While a sudden coughing fit is a protective reflex to clear the airway, chronic cough can be caused by multiple factors that must be investigated to determine treatment. A cough is just one of several laryngeal symptoms including hoarseness and dysphoric breathing that can become debilitating.
Until recently, the cause of these severe laryngeal symptoms could not be identified in many patients, and the only treatments were to manage them with medication and rehabilitation therapy.
A team of MUSC researchers can now offer these patients some hope.
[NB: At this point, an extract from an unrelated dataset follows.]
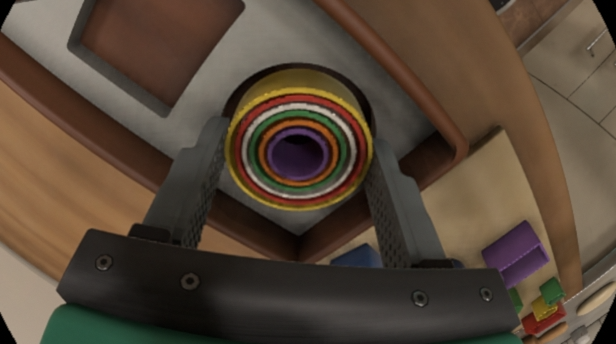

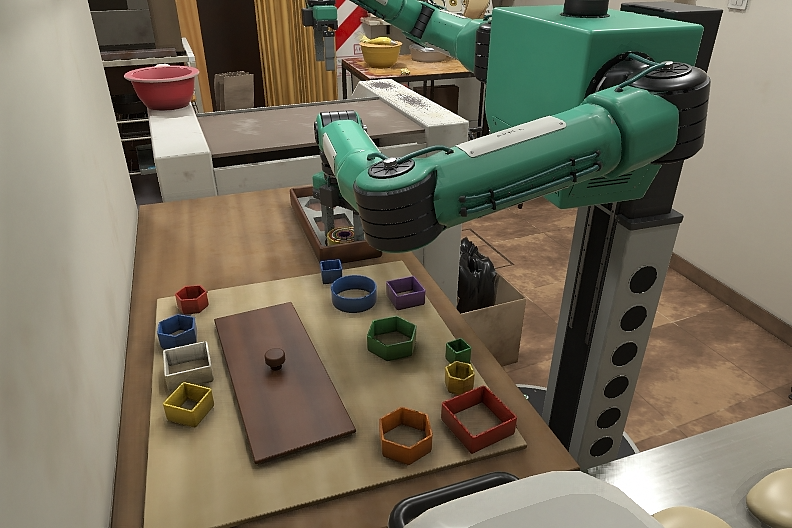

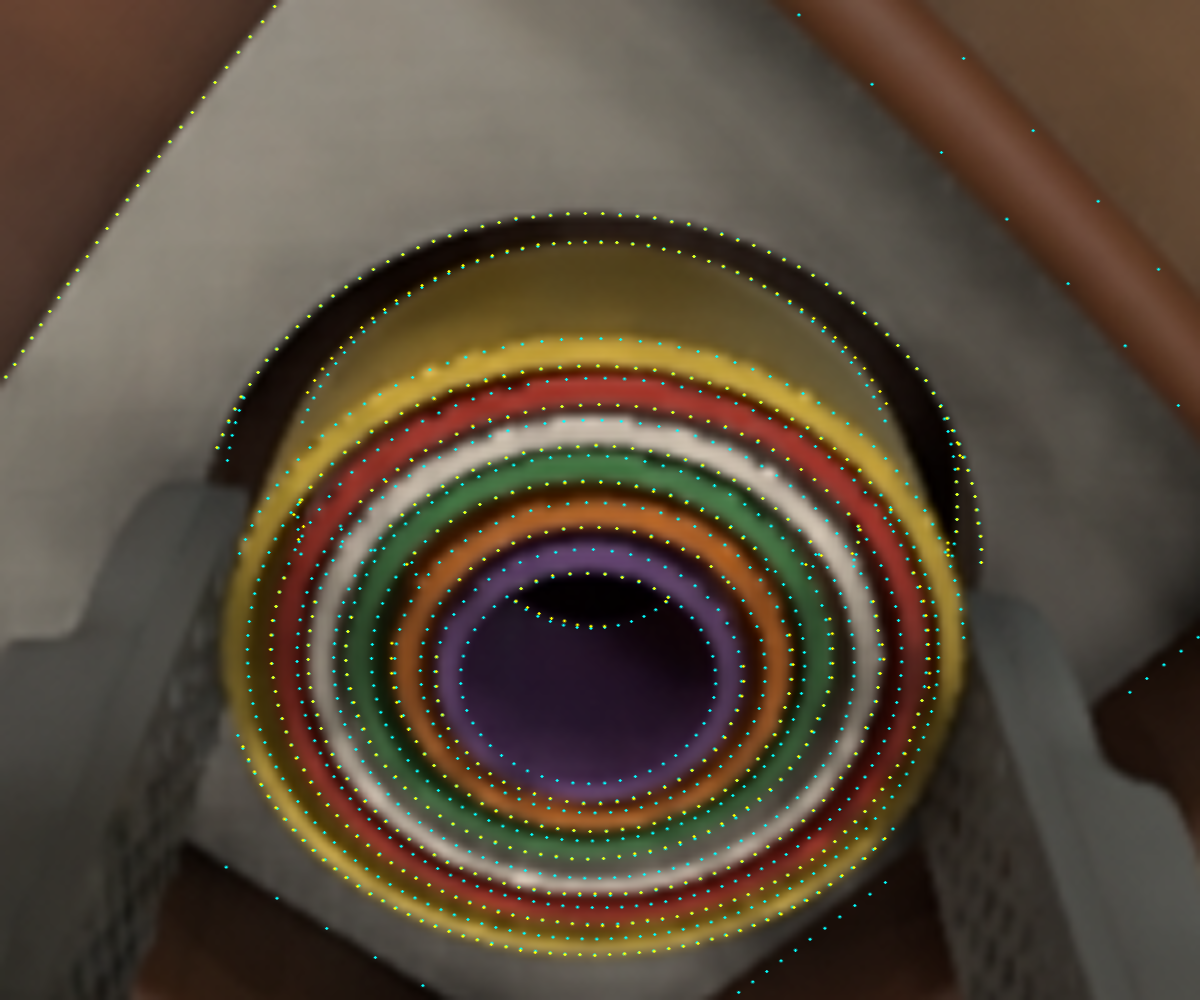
Lucinda Halstead, MD, associate professor of medicine in MUSC's Department of Otolaryngology: Head & Neck Surgery and medical director of the Evelyn Trammell Institute for Voice and Swallowing, led her team to uncover a new cause for these symptoms and effective treatment.
"Symptoms like hoarseness may not seem serious, but if you are a singer, teacher or a preacher, or have a job at a call center, it's exhausting to push your voice every day," explained Halstead.
"A chronic cough is not just a little throat-clearing ." They are talking about a very forceful cough, "These people are breaking ribs or becoming incontinent from the force. or a concert, or a restaurant because it is so disruptive, "explained Halstead.
Chronic laryngeal symptoms
When a patient presents with chronic laryngeal symptoms (persisting for more than eight weeks and not improving with standard treatment), physicians follow a step-by-step protocol to look at the most common causes. For example, over 86% of chronic coughs are caused by post-nasal drainage, asthma or gastroesophageal reflux disease.
If a full history and exam do not identify the cause, an otolaryngologist evaluates the larynx. In some patients, this turns up the asymmetrical movement of the vocal fold (the vocal cords) or vocal fold paralysis.
The cause is usually a lesion or another structure pressing on one of the nerves that activate the vocal fold and swallowing (cranial nerves nine and ten). Because these nerves run from the brain stem through the neck and into the chest, further investigation is needed to pinpoint exactly where the compression is occurring.
"The laryngeal exam tells us that the vocal fold is not opening, lengthening or shortening correctly," said Halstead. "For people with vocal fold paralysis, we look right away in the chest and neck."
"Maybe a mass in the thyroid gland is pressing on a nerve and interfering with the signal. Maybe it's a lesion in the chest or a mass along the carotid sheath that's causing the laryngeal weakness," said Halstead.
But sometimes the cause remains elusive. "If the usual scans do not show anything that could cause it, we usually assume that it had a viral origin-viruses do sometimes cause these problems – or we simply say that the etiology is unknown."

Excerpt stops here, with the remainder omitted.